The journal Science has named small-RNA research done by Martin Gorovsky, Rush Rhees Professor of Biology at the University of Rochester, as the most important scientific breakthrough of the year. Gorovsky is one of four scientists heralded for their work in understanding how pieces of RNA can control genetic development.
He discovered a complex error-correction system that likely evolved from an ancient self-defense mechanism is still active in nearly every organism, turning primeval genetic invaders' tricks against them and into useful cell functions. The mechanism ensures that any foreign genetic material that has been inserted into the cell's DNA is neutralized before being passed on to the next generation.
"Science hails these discoveries, which are prompting biologists to overhaul their vision of the cell and its evolution, as 2002's Breakthrough of the Year," writes the journal in its year-end issue.
"This is exciting research that provides new understanding of how cells control the activity of their genes," says Joseph G. Gall, a cell biologist at the Carnegie Institution in Baltimore. "This work shows once again that basic research on a seemingly obscure topic-how a minute pond organism reproduces-can throw light on important medical issues such as viral infection."

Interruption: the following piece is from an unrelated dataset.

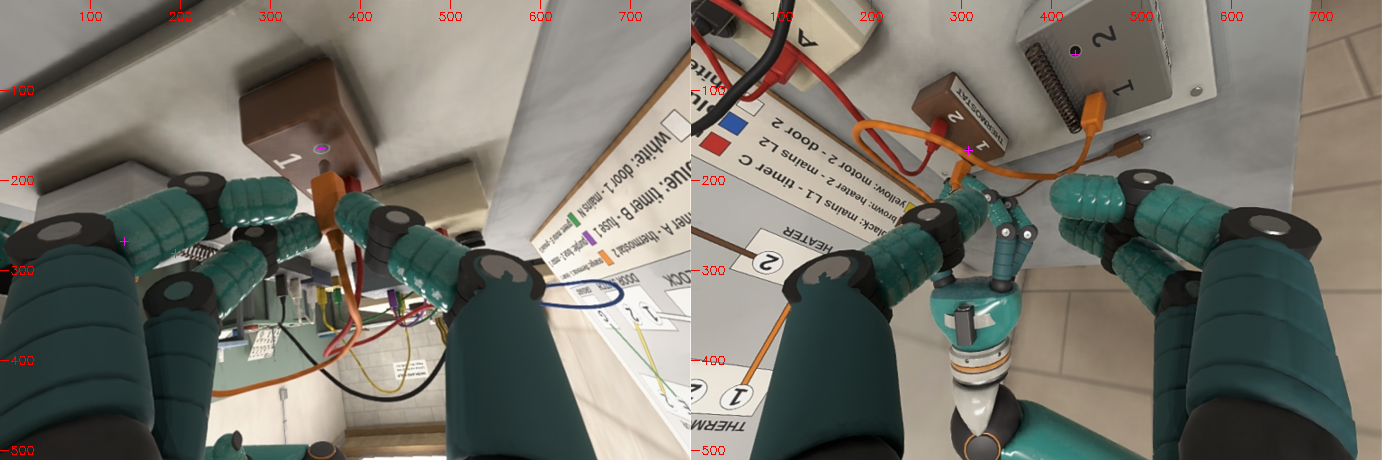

Gorovsky and his post doctoral colleague Kazufumi Mochizuki discovered the mechanism while looking at a single-celled organism called Tetrahymena, which contains two nuclei, the area of a cell where DNA is usually stored. The members of the University team wanted to learn how the cell transfers its genetic code from one of its nuclei to one in its offspring, so they monitored each step as the cell inspected its DNA and passed it to the next generation. That system of checks, which likely also exists in organisms more complex than the protozoan, revealed clues as to how the cell recognizes these harmful invaders by co-opting some of the invader's attributes to help regulate itself.
Gorovsky and Mochizuki showed that short strands of RNA (ribonucleic acid) likely migrate from one nucleus in the parental cell to the other before moving into a third developing nucleus in the progeny cells, all the while comparing one genetic template to the next until a "safe to use" set of genes remain to be given to the cell's offspring.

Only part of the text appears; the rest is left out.